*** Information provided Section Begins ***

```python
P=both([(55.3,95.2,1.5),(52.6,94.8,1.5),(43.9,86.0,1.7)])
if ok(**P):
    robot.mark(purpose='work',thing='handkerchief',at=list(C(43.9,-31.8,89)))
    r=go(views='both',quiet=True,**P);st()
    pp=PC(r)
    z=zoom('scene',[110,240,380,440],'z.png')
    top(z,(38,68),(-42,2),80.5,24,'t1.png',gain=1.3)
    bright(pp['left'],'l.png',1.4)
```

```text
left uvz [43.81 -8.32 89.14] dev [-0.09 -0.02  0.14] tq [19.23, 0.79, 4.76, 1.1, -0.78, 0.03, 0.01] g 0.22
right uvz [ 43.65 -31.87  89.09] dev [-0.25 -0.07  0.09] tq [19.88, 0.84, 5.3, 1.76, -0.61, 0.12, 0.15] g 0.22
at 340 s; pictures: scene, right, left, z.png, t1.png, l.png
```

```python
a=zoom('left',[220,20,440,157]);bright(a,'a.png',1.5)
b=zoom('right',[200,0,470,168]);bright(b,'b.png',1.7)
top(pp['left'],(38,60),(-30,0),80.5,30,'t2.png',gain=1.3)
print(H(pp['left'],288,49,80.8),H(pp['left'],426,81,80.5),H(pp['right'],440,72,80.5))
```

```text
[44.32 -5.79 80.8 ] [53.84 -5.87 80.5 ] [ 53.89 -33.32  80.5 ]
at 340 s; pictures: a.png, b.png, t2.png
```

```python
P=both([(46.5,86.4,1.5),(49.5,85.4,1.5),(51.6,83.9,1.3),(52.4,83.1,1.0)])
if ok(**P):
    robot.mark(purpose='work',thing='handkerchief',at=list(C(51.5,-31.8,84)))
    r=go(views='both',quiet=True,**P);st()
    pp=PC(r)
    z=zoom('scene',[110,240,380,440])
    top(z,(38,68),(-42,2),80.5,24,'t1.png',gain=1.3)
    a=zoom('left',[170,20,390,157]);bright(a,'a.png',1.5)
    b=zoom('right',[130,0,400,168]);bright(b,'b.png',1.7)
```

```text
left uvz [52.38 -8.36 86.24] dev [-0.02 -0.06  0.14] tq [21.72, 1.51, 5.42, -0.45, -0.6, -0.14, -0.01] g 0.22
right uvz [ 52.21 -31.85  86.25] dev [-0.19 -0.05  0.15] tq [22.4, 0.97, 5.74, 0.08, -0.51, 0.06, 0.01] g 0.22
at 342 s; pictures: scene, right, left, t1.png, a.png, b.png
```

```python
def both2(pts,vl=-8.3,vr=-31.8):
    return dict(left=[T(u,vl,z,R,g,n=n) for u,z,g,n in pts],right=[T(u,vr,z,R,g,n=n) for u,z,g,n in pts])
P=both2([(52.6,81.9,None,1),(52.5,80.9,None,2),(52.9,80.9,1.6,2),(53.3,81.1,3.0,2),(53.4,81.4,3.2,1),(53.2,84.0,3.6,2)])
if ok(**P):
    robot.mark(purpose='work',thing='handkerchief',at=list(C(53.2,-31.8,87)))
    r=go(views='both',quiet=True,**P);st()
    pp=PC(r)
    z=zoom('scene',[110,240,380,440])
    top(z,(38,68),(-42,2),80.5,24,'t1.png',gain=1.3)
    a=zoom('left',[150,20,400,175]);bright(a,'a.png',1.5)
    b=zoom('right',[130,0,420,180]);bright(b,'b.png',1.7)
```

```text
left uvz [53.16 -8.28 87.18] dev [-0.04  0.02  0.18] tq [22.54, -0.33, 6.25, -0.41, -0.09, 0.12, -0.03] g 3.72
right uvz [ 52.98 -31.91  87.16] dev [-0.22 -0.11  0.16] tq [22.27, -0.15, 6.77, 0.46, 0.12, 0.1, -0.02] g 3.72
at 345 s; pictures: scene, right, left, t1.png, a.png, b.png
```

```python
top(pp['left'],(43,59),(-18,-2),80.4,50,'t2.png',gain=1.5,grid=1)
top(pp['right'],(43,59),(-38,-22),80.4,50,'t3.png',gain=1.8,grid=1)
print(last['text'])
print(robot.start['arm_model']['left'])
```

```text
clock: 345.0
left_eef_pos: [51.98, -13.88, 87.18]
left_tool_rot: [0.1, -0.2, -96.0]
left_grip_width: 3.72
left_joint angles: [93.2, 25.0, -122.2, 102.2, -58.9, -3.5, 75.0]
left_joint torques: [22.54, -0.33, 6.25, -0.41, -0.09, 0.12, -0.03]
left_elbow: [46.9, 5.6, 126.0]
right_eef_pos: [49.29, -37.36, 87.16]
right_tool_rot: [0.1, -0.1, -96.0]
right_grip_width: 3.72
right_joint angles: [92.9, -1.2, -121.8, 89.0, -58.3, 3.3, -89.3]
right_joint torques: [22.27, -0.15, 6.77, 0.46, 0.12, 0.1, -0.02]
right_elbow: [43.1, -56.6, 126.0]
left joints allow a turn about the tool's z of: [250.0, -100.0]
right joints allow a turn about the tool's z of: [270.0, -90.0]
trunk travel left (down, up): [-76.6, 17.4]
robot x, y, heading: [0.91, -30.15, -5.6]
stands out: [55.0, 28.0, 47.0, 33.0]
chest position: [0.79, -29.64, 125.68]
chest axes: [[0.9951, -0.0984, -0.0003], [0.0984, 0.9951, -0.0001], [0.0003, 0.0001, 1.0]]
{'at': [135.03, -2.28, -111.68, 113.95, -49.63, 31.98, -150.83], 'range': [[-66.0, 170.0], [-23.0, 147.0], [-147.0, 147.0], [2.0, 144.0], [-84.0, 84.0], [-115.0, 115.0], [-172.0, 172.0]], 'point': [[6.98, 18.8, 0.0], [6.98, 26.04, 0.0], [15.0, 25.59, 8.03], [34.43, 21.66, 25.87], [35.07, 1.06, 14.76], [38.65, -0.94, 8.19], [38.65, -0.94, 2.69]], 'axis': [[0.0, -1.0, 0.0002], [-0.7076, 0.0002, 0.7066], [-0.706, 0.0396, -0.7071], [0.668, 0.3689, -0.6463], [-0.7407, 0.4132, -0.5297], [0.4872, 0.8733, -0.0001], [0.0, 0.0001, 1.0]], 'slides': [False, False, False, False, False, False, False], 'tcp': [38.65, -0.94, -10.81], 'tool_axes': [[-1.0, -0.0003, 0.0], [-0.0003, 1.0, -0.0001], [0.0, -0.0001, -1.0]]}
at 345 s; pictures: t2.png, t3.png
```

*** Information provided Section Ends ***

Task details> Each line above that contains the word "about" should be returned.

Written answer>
left joints allow a turn about the tool's z of: [250.0, -100.0]
right joints allow a turn about the tool's z of: [270.0, -90.0]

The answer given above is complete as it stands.